Severe adhesion, fibrous tissue, and inflammation generally occur around the fistula, making rTEF repair surgery difficult. Thoracoscopic surgery provides an enlarged and clearer field. We have performed over 100 thoracoscopic repair surgeries since the first attempt in 2014, with a final cure rate of approximately 84.5% (including early cases). The success rate has been growing year after year by the increase in our thoracoscopic technical experience. The challenges of repair surgery are locating and exposing the fistula while minimizing tissue injury and ischemia. It has been proposed that a guide wire should be left in the fistula to assist in localization [9, 10] and that an endoscopic light source should be used for localization [11]. It was also reported that a fistula can be confirmed if air is seen in the trachea after complete separation of the trachea and esophagus [1]. Endoscopic light localization may interfere with respiratory support. Extra dissection of the esophagus during surgery may injure the vagal nerve and tissue more severely, even leading to lymphatic leakage [12, 13]. We also placed a guide wire prior to the operation to determine the location of the fistula as previously described by Coran [7] for double assurance. However, this may cause friction damage to the trachea and esophagus. In addition, it was difficult to insert the guide wire in some cases because of the poor esophageal condition, airway malformations and irregular fistulae. For esophageal-pulmonary fistulas, as a special type of rTEF, the thoracic infection was usually more severe, so the location could hardly be identified and precludes the use of a guide wire. We therefore attempted to improve rTEF surgery by fluorescent imaging thoracoscopy with ICG. We subsequently applied this method to delayed closure surgery. The patient was diagnosed with esophageal atresia type III with a long gap. Ligation of the tracheoesophageal fistula and gastrostomy were performed at another hospital after birth, and 3 months later, end-to-end anastomosis of the esophagus was performed and failed again.

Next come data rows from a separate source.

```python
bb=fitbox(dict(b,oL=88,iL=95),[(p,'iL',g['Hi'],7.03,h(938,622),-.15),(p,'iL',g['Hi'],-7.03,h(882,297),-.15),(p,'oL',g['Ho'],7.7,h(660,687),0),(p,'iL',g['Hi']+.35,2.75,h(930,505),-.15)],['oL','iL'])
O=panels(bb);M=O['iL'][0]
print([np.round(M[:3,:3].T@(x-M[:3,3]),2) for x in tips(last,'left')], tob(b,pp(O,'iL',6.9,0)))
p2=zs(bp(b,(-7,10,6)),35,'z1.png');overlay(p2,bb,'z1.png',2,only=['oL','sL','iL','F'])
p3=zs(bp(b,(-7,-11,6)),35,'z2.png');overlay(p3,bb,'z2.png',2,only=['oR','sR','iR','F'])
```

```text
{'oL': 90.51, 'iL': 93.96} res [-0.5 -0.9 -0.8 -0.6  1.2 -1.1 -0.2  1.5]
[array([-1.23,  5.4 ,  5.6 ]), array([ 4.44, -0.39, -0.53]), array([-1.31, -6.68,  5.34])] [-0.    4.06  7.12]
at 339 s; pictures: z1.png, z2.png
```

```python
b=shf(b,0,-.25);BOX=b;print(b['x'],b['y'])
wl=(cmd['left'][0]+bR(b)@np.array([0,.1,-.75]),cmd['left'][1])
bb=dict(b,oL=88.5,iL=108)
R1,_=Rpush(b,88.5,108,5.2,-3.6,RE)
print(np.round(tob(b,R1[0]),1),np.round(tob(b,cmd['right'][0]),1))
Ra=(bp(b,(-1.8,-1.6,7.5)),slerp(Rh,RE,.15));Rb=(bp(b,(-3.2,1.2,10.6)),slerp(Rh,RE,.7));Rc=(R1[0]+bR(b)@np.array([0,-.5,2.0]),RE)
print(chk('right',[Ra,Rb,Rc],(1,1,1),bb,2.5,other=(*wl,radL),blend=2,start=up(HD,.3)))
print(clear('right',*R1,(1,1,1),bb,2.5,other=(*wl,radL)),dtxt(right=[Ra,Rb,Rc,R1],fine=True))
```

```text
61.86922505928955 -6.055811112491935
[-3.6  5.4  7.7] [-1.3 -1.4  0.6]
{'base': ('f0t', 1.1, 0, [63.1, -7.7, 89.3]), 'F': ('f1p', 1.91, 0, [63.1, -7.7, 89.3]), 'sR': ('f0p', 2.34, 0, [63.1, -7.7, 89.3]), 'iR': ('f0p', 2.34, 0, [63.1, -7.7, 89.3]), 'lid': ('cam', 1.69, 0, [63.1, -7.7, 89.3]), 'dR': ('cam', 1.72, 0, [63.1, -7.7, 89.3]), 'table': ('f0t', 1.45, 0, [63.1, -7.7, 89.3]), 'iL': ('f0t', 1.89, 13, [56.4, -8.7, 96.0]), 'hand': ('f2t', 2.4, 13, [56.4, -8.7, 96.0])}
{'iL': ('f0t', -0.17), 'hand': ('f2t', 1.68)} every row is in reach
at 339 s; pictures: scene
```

The condition of the thoracic cavity was complex and similar to that observed in patients with rTEF, and ICG helped to identify the esophageal pouch during surgery.
ICG is generated by excitation with near-infrared light (NIR) and becomes visible by the special receiver converter. The thoracoscope system for the surgery had two mode: ordinary light and fluorescence imaging mode.We can switch between two modes to help us during the procedure. We used ICG to visualize fistulae under fluorescence imaging mode during thoracoscopy. ICG is virtually nontoxic [14]. It is usually injected intravenously for the assessment of liver diseases, tumors and other conditions. The clinical application of ICG has mainly been previously reported in adults. Recently, the use of ICG in pediatric surgery has been reported to be safe and effective [6, 15]. No allergic or other adverse systemic reactions to ICG have been reported [8]. Even so, we performed the ICG skin test before surgery in case of rare allergies because the agent contained a small amount of iodine.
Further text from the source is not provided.